İlhan İlmenöz
6-7 Eylül 1955’te meydana gelen olaylar, yakın tarihimizin en önemli kırılma noktalarından biridir. Bu yazımda bu olayların nedenleri, oluşumu, gelişimi ve sonuçları üzerinde durmak yerine “acaba bu olaylardan bireysel ve toplumsal dersler çıkardık mı?“ sorusuna yanıt aramaya çalışacağım.
“Toplumsal cinnet” diye adlandırabileceğim 6-7 Eylül Olayları linç kültürümüzün ulaştığı boyutları göstermesi bakımından hiçbir zaman unutmamamız gereken olaylardan sadece biridir.
Tarihi iyi bilmek kadar, geçmişte yaşananlardan da doğru dersler çıkarmak son derece önemlidir. Tarih bugünü ve geleceği anlamak için, elimizdeki tek anahtardır.
“Tarih tekerrürden ibarettir” derler ama karşıt bir bakış açısıyla da şöyle diyenler de vardır; “hiç ibret alınsa tekerrür eder miydi?”
6-7 Eylül Olayları’nın üzerinden 67 yıl geçti. Bu olaylarda gayrimüslimlere karşı yapılan utanç verici eylemleri aklı başında olan hiç kimse savunamaz.
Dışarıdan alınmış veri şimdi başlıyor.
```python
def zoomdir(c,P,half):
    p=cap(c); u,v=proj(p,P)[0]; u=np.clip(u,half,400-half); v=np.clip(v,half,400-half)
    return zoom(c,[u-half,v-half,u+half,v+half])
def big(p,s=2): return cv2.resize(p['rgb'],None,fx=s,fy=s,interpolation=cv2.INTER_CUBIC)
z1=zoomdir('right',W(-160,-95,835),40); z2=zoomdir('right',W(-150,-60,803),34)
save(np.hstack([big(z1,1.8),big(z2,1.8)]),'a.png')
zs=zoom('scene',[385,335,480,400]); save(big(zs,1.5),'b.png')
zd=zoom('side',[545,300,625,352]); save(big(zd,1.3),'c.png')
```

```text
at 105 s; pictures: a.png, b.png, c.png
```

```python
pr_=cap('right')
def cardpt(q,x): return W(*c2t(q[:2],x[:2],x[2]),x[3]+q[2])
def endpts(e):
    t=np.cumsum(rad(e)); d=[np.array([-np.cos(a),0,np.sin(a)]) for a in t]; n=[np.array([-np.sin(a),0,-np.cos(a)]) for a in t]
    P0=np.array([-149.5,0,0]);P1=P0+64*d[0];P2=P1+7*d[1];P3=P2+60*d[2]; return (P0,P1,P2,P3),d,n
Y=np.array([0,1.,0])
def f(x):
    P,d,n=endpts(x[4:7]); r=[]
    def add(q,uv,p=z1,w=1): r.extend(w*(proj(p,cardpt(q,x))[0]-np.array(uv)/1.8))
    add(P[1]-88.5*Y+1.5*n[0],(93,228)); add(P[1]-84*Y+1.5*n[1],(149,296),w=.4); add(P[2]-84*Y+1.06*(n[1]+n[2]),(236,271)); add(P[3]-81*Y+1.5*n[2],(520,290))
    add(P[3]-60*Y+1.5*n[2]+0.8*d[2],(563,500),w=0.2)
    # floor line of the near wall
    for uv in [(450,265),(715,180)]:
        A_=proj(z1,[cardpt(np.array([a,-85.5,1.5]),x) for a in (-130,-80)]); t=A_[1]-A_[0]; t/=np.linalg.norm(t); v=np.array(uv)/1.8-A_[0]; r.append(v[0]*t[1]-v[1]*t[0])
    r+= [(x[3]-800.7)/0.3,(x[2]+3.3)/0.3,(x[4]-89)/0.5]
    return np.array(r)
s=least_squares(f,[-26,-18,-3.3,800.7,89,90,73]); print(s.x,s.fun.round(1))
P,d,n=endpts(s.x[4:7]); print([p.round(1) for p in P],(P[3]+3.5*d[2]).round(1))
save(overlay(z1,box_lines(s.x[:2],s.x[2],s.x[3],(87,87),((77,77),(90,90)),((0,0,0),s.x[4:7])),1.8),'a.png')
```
Peki bizler toplum olarak bu olaylardan gereken dersleri çıkardık mı? Yoksa tarih tekerrür ediyor mu?
67 yıl öncesinin 6-7 Eylül’ünden, bugünkü 6-7 Eylül’e geldiğimizde, durum bana göre daha da vahim. Gayrimüslimlere uygulanan linç kültürü ve hoşgörüsüzlük eylemleri, etnik ve mezhepsel farklılıkları da içine alan, giderek artan ve alanı genişleyen bir duruma dönüşmeye başladı.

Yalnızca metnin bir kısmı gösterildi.